Sea Activities

Pedro Rodriguez Bateman School
4220 N. Richmond St
Chicago IL 60618
(312) 534-5055


This lesson has been designed for the bilingual kindergarten learner, but
can be used for other grade levels 1st to 3rd.

*The students will recognize sea creatures.
*The students will learn that the sea water is salty, how to extract salt, and
convert seawater into fresh drinking water.
*The students will learn that there are bodies of sea water where the amount of
salt is so great that people float effortlessly in them.
*The students will learn and recognize that sea water has chloride ions.

Materials Needed:

*Group students in 4 or 6
*Mural paper, light blue, cut paper 5 foot long
*Sea creatures stencils

Strategy: Setting the stage

Setting the stage in your classroom to create a sea atmosphere. Have the
students draw and create the ocean using the sea creatures stencils. After the
students have finished, hang the murals created by students around your
classroom. This will prepare a learning atmosphere for the student to learn
about sea creatures and seawater.

Materials Needed:

*Masking tape
*Small plastic bowl
*Plastic bags large enough to hold the bowl
*Sea salt
*Tap water
*Plastic spoons

Strategy: Fresh Water from Sea Water

The light from the sun passes though the clear plastic and heats the
surface of the salty water in the bowl. Although it is a simple process,
extracting fresh water from sea water on a large scale is very costly. Sea
water is first heated then the steam is boiled off and condensed into fresh
water leaving the salt. Group the students in 4 or 6. Have the students cover
the bottom of the bowl with a thin layer of sea salt. Fill the bowl one-half
full with tap water and stir until all the salt is dissolved. Set the bowl
inside the plastic bag and close the opening with masking tape and place the bag
in direct sunlight. After 24 hours open the bag and collect the liquid around
the inside of the plastic bag with a plastic spoon.

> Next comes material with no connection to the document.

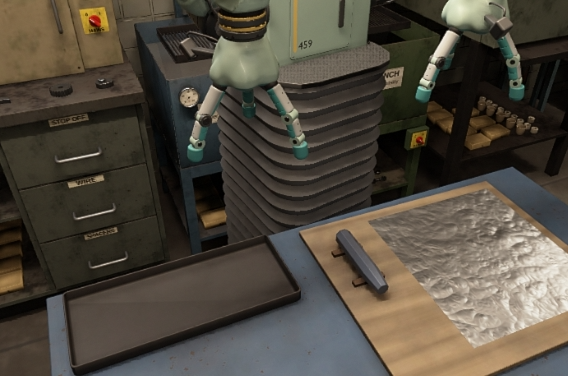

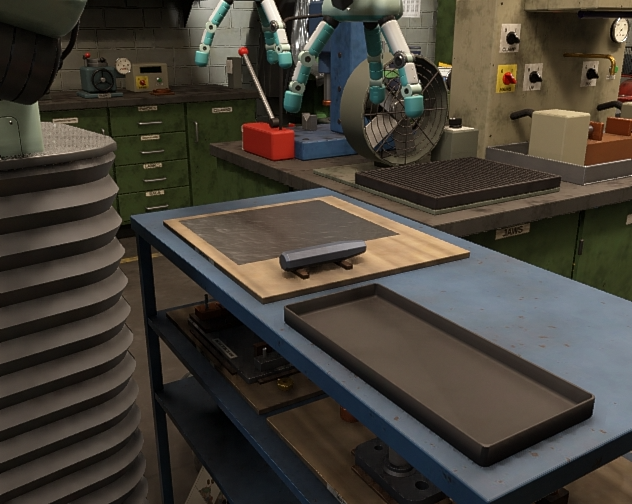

Have the students taste the liquid collected. The liquid inside the
plastic bag will taste like fresh water.

Materials Needed:

*Group students in 4 or 6
*2 Large glass containers or breakers
*Sea salt, making sea water use 35 grams of salt in 965 grams of fresh water
*2 hard boil eggs
*Fresh water

Strategy: Making a egg float

To demonstrate how salt content is measured by the buoyancy force, as the
salt content of the water increases. The water gets more dense and has greater
buoyancy force, and the fresh water is less dense, and has less buoyancy force.
Float an egg in salt water. After you have made sea water, fill two glasses,
one with fresh water, the other one with sea water. Place an egg in each one of
the glasses. Describe the results to the students.


The egg will rise and float in the sea water and the egg in the fresh
water will sink to the bottom of the glass. This is the result of the buoyancy
force, the density of the water increases.

Materials Needed:

*Fresh water
*Sea salt
*Test tube or plastic clear glass
*Medicine dropper
*Silver nitrate

Strategy: Testing for the Chloride Ion

This is a simple chemical experiment which can be easily done to test sea
water for the chloride ion. Pour 25 to 30 milliliters of water into a test tube
or a plastic cup. Add a few grams (three or four) of sea water. Shake to
dissolve the salt. Cautiously add two to three drop of silver nitrate do not
shake or stir.


The silver nitrate will react with the sea water and will turn milkly white
if chloride ions are present in the sea water.

Performance Assessment:

Students should be able to:

*Answer oral questions.
*Observe the changes taking place in the experiments.